歴史家の視点から国際情勢・時事問題などについて語るブログ

慰安婦問題-岸田外相の譲歩案への疑心暗鬼

 本日放送されたNHK日曜討論において、慰安婦問題について韓国側と様々なルートを通して交渉し、妥結を図りたいとする岸田外相の発言があったそうです。この発言、一体、何を意味しているのでしょうか。

 仮に、日本国側が、韓国側の主張と要求を全面的に認め、謝罪と賠償に応じることを意味しているとしますと、日本国民の反発は必至です。韓国内外に慰安婦像も教科書の記述も放置され、”日本軍朝鮮女性20万人強制連行説”が史実として定着するとなれば、日本国政府は、歴史の改竄に協力し、自国民の名誉を傷つけた罪を背負うことにもなります(たとえ、今後、韓国がこの問題を再提起しないとしても、史実として定着したのでは、日本国は不名誉を被ったままとなる…)。それとも、この発言は、日本国に対して”妥結案”の提出を求めた韓国側に対する、間接的な回答なのでしょうか。日本国側の一方的な提案ではなく、コンセンサス方式を採用する方針の伝達かもしれませんが、双方の”事実認定”さえ全く違う状況での政治的妥協は、韓国の圧力の下における政治的作文であった河野談話の二の舞となます。むしろ、日本側からの提案を求められたのをチャンスと捉え、国際司法による解決か、せめて第三国を介した仲介、調停、仲裁等を試みるべきです。また、具体的な”妥結”の方法としては、財政支援を想定しているようですが、既に、日本側から年間1500万円の資金が拠出されているそうです。今後、この額を1億円程度に増額するとも報じられておりますが、「アジア女性基金」でも、多額の使途不明金が発生したことを考慮しますと、この拠出金も、どこに消えるかわかりません。しかも、証言が変遷していますので、元韓国人慰安婦を名乗る人々が、人身売買の真の被害者である確証もないのです。

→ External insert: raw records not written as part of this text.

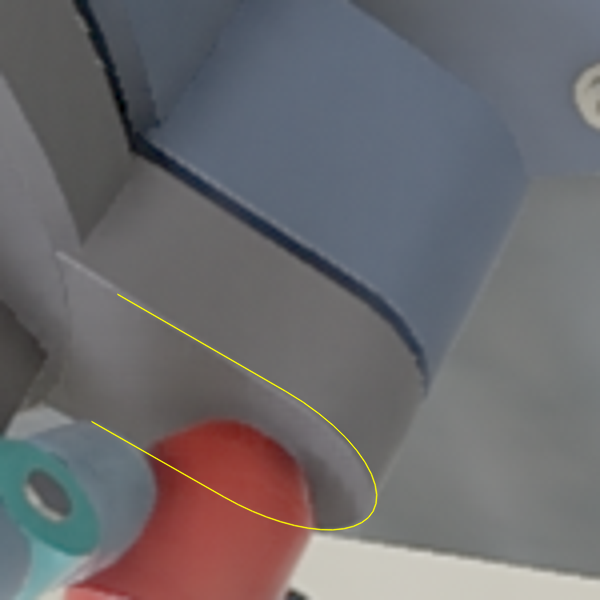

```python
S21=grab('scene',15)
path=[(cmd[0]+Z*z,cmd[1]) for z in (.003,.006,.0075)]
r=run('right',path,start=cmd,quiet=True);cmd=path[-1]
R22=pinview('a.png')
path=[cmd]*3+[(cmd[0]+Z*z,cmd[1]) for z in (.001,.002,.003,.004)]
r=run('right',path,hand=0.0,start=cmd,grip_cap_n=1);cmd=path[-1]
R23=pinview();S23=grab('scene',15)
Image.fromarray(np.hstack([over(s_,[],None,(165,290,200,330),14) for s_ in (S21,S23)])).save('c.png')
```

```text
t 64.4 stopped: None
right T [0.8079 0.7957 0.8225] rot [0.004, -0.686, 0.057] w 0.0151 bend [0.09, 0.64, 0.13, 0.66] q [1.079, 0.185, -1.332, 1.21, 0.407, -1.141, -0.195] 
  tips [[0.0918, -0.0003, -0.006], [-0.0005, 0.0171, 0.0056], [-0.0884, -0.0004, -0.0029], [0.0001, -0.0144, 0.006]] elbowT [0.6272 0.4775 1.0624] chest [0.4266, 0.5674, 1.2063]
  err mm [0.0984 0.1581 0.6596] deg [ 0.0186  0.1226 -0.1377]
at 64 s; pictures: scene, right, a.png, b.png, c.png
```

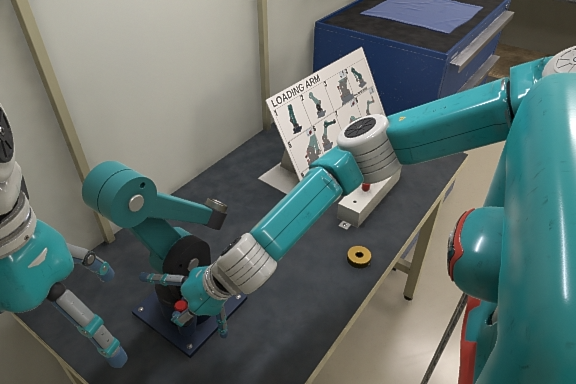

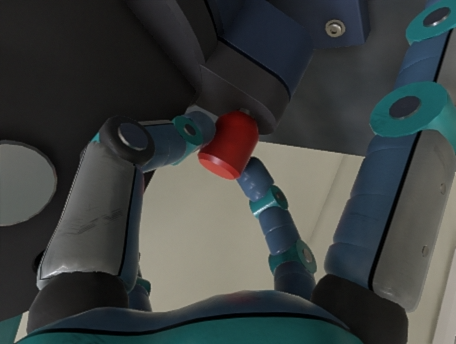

 3年半ぶりとなる日韓首脳会談については、韓国側では自国に有利な成果はなかったと評しているそうですが、仮に、慰安婦問題が日本国側の一方的譲歩により”妥結”するとなりますと、日本国は、名誉を含め多くのものを失います。岸田外相の譲歩発言に国民の多くは、疑心暗鬼となっているのではないでしょうか。